End the need for cancer and rare disease patients to go through the trouble of getting referral papers
Ms. Tran Thi Trang, Director of the Department of Health Insurance, said that Circular 01 stipulates that some rare, serious diseases, diseases requiring surgery or high technology will be covered by 100% health insurance when going directly to specialized medical facilities without a referral form. The Circular also issued a list of 62 diseases that can be examined at specialized facilities, 167 diseases at basic facilities and 141 diseases that can be referred within 1 year.
Ms. Trang emphasized that this regulation is important in improving the quality of medical examination and treatment, helping patients access and promptly treat diseases requiring specialized expertise that lower-level medical facilities are not qualified for. It also reduces referral procedures, costs of moving and transporting patients, and other costs, helping to save costs for patients and their families, while effectively using the health insurance fund.
As soon as this Circular takes effect on January 1, 2025, at K Hospital alone - the final line of cancer treatment in the country, more than 20,000 cancer patients will not have to apply for a referral for the new year.

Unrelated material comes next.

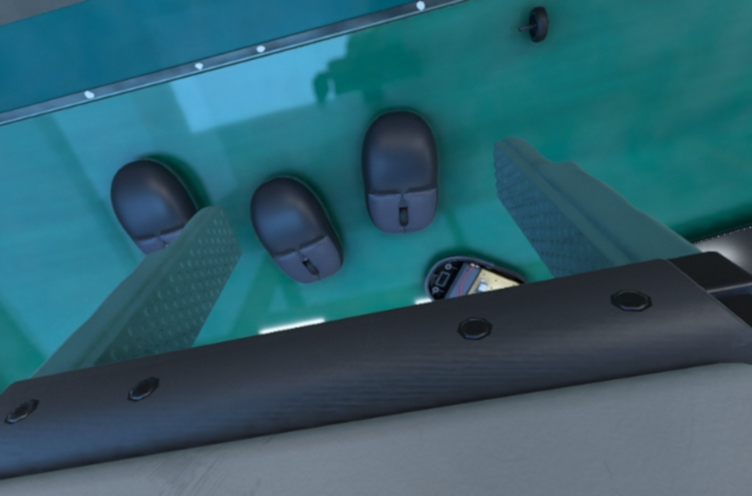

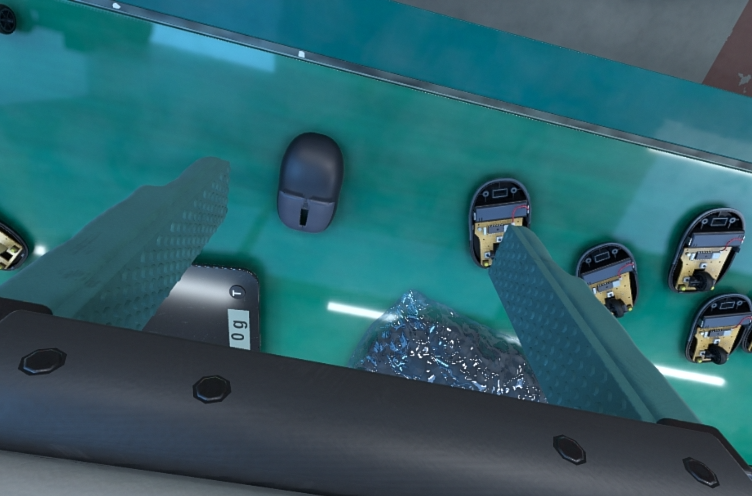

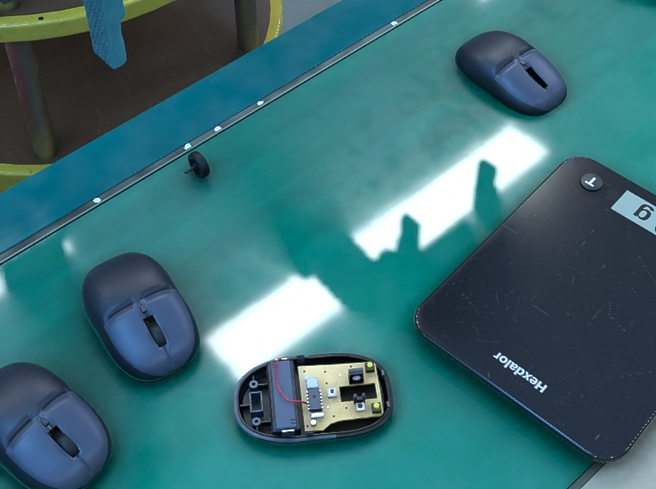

"We are so happy, because every time we ask for a referral from a provincial medical facility to the K Hospital, we have to spend a whole day returning to our hometown to complete the referral procedures. Sometimes we have to ask for a long time to get it" - patient Nguyen Van Kien (56 years old, Ninh Binh - the character's name has been changed), has colon cancer, and is being treated at Tan Trieu K Hospital shared.
In the bed next to him, patient Pham Tien Long (46 years old, Thanh Hoa - name has been changed) also said: "Ask for a referral letter is really a nightmare for cancer patients like us, it takes time and money. From now on, we can rest assured to receive treatment at the final level."

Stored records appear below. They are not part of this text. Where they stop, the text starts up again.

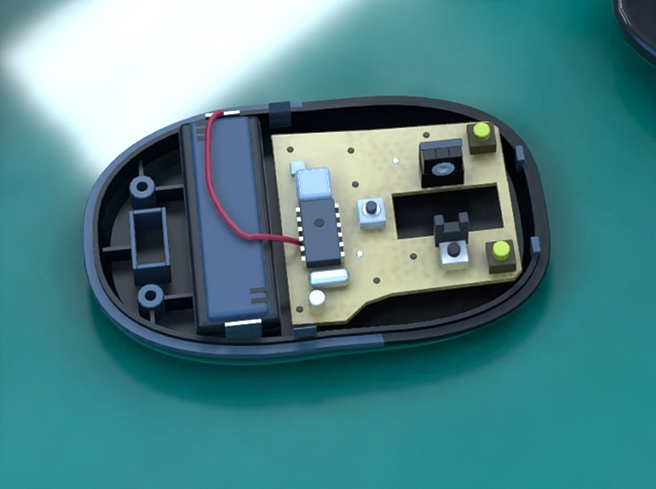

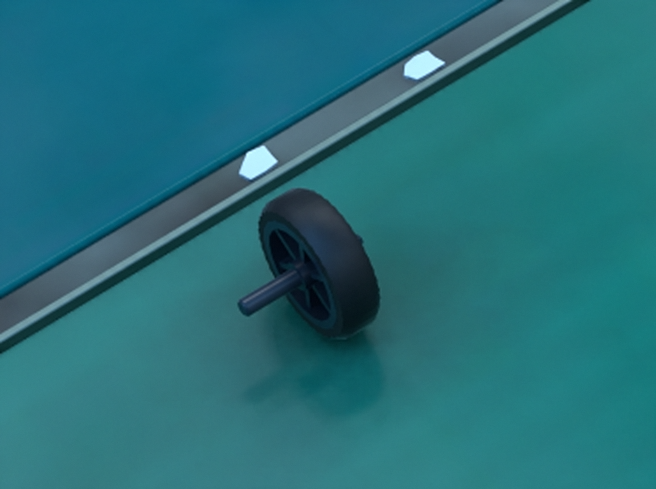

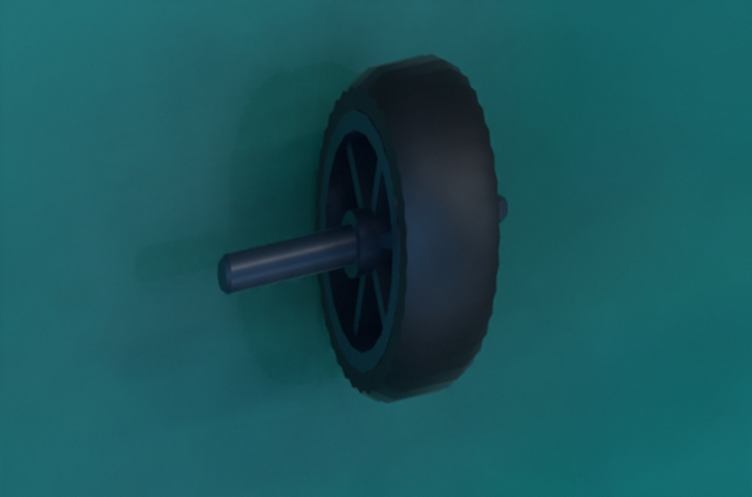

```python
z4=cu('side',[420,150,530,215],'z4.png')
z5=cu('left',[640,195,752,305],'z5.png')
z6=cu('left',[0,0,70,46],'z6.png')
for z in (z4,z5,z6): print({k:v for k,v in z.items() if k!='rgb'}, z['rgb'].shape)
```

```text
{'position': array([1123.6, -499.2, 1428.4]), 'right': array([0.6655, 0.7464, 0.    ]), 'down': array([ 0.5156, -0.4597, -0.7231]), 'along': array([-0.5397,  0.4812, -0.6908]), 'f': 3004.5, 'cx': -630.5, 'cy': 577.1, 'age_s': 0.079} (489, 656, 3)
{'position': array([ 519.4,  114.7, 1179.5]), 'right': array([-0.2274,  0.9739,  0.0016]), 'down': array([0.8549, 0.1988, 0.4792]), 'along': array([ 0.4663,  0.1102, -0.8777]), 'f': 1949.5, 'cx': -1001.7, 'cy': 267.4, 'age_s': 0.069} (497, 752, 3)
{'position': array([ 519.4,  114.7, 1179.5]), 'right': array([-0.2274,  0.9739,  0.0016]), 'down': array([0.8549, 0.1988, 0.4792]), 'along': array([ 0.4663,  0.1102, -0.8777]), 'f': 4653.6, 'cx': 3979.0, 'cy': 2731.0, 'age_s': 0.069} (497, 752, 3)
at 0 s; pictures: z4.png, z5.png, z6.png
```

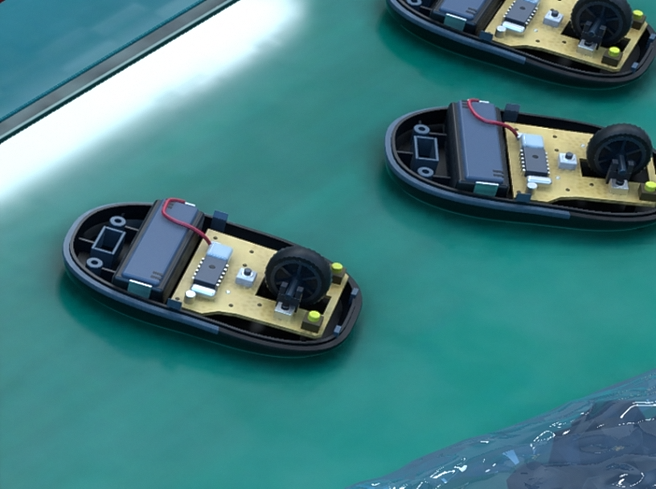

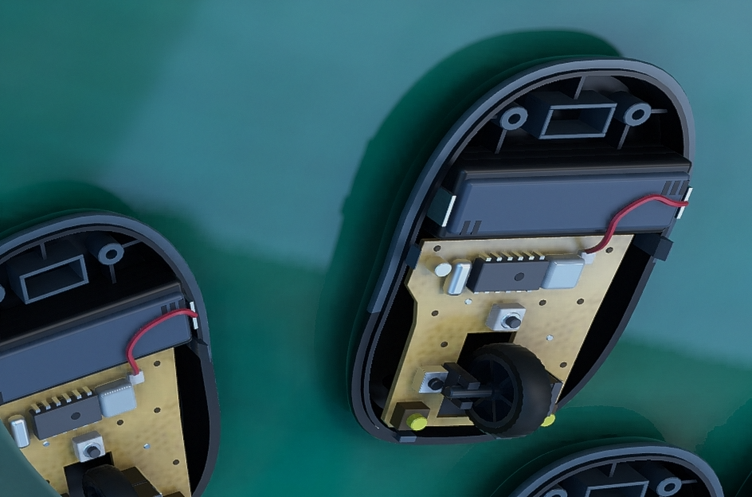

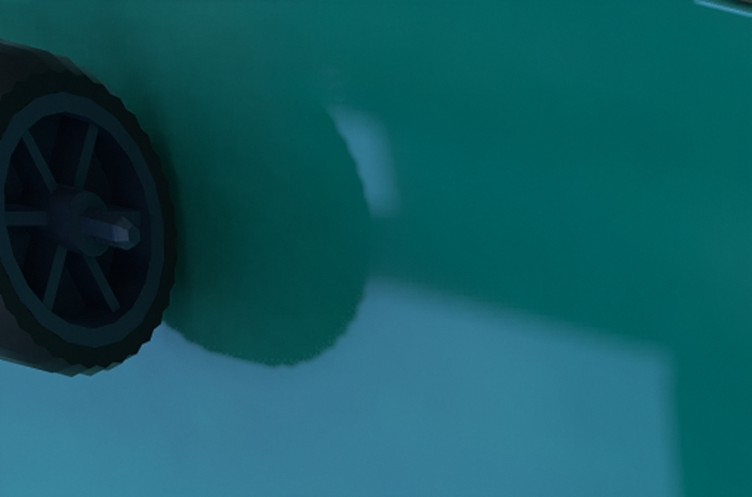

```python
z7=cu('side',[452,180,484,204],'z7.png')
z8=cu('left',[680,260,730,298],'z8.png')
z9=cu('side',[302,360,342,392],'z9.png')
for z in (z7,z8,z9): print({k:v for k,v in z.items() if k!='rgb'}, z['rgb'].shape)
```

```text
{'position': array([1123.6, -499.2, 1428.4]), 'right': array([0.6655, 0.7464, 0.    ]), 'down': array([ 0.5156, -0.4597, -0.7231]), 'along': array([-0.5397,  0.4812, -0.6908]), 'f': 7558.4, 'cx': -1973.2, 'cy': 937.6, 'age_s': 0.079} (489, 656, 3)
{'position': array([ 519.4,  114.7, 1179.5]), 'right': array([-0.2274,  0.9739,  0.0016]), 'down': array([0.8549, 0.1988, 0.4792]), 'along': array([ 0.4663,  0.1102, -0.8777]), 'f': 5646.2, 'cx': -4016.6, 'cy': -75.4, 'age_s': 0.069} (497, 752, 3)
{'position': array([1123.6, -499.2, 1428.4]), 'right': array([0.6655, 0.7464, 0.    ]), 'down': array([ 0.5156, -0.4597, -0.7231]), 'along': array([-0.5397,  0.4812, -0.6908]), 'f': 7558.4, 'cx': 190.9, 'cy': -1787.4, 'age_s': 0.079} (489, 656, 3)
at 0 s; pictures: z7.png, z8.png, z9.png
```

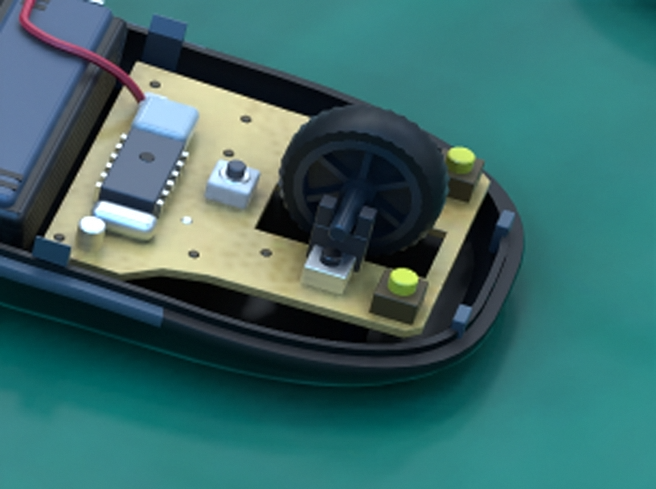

Deputy Minister of Health Tran Van Thuan assessed this as "immediately effective", helping patients benefit from the new regulations on health insurance payments. This is an important document guiding the initial registration for health insurance examination and treatment and transferring health insurance examination and treatment facilities to over 13,000 health examination and treatment facilities nationwide, creating a synchronous legal corridor for effective implementation of health insurance policies in the new period.
Worry about overload at end-line hospitals
When implementing Circular 01, many problems still arise at medical facilities. A representative of Bach Mai Hospital said that in the 62 disease categories, there are categories of status and conditions, many diseases do not have conditions and status listed, so how will it be implemented?
Sharing about the difficulties that may arise when implementing the Circular, a representative of Viet Duc Friendship Hospital said: "We are worried about the problem of overload when implementing the Circular. The issue of health insurance ceiling also needs to be specifically regulated to avoid causing difficulties for medical facilities. Moreover, currently, the diagnostic capacity at lower-level medical facilities in many places is not enough, and the disease has not been detected for the people, but when they reach the final level, after being diagnosed in depth, the patient is found to have other common diseases, then they should also be accepted for health insurance payment when treating those diseases. If it is transferred back to the lower level, it will be very troublesome for the patient."
Regarding the concerns of hospitals, Director of the Health Insurance Department Tran Thi Trang said that the entire group of cancer diseases, with more than 1,000 disease codes, will be initially diagnosed at provincial hospitals. If all 1,000 disease codes are put on the list, it will definitely be overloaded.
"Through reviewing provincial medical facilities, we classify specific cancers that lower-level hospitals nationwide are almost incapable of diagnosing, and will be sent directly to higher-level hospitals such as malignant tumors in the pancreas, malignant tumors in the lungs, meninges, etc. The rest will be left for the provincial level to diagnose, this is a professional classification" - Ms. Trang analyzed.